Estimate Your HMRC Penalties
Use this tool to estimate standard Self Assessment late filing penalties, late payment penalties, and simple interest.
This calculator is an educational estimate based on standard Self Assessment rules (fixed £100, daily penalties after 3 months, and additional penalties after 6 and 12 months, plus 5% late payment stages). It does not include special or deliberate behaviour penalties.
How this HMRC penalty calculator works
If your Self Assessment tax return is filed late, or your tax bill is paid late, HMRC can apply separate charges. Many people are surprised that filing penalties and payment penalties can both apply at the same time. This calculator helps you model that combined impact so you can plan cash flow and act quickly.
The estimate shown here has three parts:
- Late filing penalties (based on how late your return is sent)
- Late payment penalties (based on how late your tax is paid)
- Interest on unpaid tax (calculated using a simple annual interest estimate)
Penalty rules used in this estimate
1) Late filing (Self Assessment)
- 1 day late: fixed penalty of £100
- More than 3 months late: £10 per day, up to 90 days (max £900)
- More than 6 months late: extra penalty of £300 or 5% of tax due (whichever is higher)
- More than 12 months late: another £300 or 5% of tax due (whichever is higher)
2) Late payment (standard staged model)
- More than 30 days late: 5% of unpaid tax
- More than 6 months late: additional 5% of unpaid tax
- More than 12 months late: additional 5% of unpaid tax
3) Interest
Interest is estimated as: tax owed × (annual rate ÷ 100) × (days late ÷ 365). HMRC interest rates change over time, so you can update the percentage input to reflect the current figure.
Example calculation
Suppose your tax owed is £4,000, your return is 120 days late, and payment is 75 days late.
- Filing: £100 fixed + £300 daily penalties (30 days at £10/day after 90 days) = £400
- Payment: 5% after 30 days = £200
- Interest: estimated based on days late and the selected annual rate
Your total cost becomes: tax due + penalties + interest. The key takeaway is simple: every extra week can increase what you owe.

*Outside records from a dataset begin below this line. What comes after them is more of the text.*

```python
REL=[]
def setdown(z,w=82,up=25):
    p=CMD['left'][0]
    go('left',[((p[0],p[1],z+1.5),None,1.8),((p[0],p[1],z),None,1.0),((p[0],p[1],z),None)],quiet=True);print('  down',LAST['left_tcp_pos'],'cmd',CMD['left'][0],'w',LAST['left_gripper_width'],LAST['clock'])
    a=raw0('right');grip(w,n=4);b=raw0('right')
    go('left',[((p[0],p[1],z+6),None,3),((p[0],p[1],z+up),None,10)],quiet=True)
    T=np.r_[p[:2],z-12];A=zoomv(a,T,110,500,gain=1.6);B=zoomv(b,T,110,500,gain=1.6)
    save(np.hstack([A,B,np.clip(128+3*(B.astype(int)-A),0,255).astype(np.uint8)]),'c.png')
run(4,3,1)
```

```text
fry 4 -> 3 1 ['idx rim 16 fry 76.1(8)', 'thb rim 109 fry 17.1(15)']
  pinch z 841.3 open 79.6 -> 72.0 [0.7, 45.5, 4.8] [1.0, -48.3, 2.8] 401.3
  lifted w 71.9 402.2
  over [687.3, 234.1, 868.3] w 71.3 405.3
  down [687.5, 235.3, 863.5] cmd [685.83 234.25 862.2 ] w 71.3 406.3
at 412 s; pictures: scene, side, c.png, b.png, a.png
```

How to reduce or avoid HMRC penalties
File first, even if you cannot pay in full
Filing late triggers automatic penalties quickly. If possible, submit the return on time even when payment is difficult. You may still face late payment charges, but you can often avoid the largest filing penalties.
Set up a payment plan quickly
HMRC may allow a Time to Pay arrangement depending on your circumstances. Contacting HMRC early can reduce escalation risk and show proactive intent.
Keep evidence if you had a reasonable excuse
In some cases, penalties can be appealed where a valid reasonable excuse existed (for example, serious illness or major service disruption). Keep dates, records, and supporting documents.
Important notes and limitations
- This page provides a practical estimate, not formal tax advice.
- HMRC rules can differ by tax type and can change over time.
- Some cases involve additional penalties not included here (for example, deliberate withholding scenarios).
- If your numbers are substantial, consider speaking with a qualified accountant or tax adviser.
Quick FAQ
Do I still get a filing penalty if no tax is due?
The initial fixed filing penalty can still apply even if no tax is payable.
Can HMRC penalties be appealed?
Yes, in certain circumstances. Appeals usually require a clear explanation and supporting evidence.
Does paying part of the tax help?
Yes. Reducing the unpaid balance can lower percentage-based penalties and interest over time.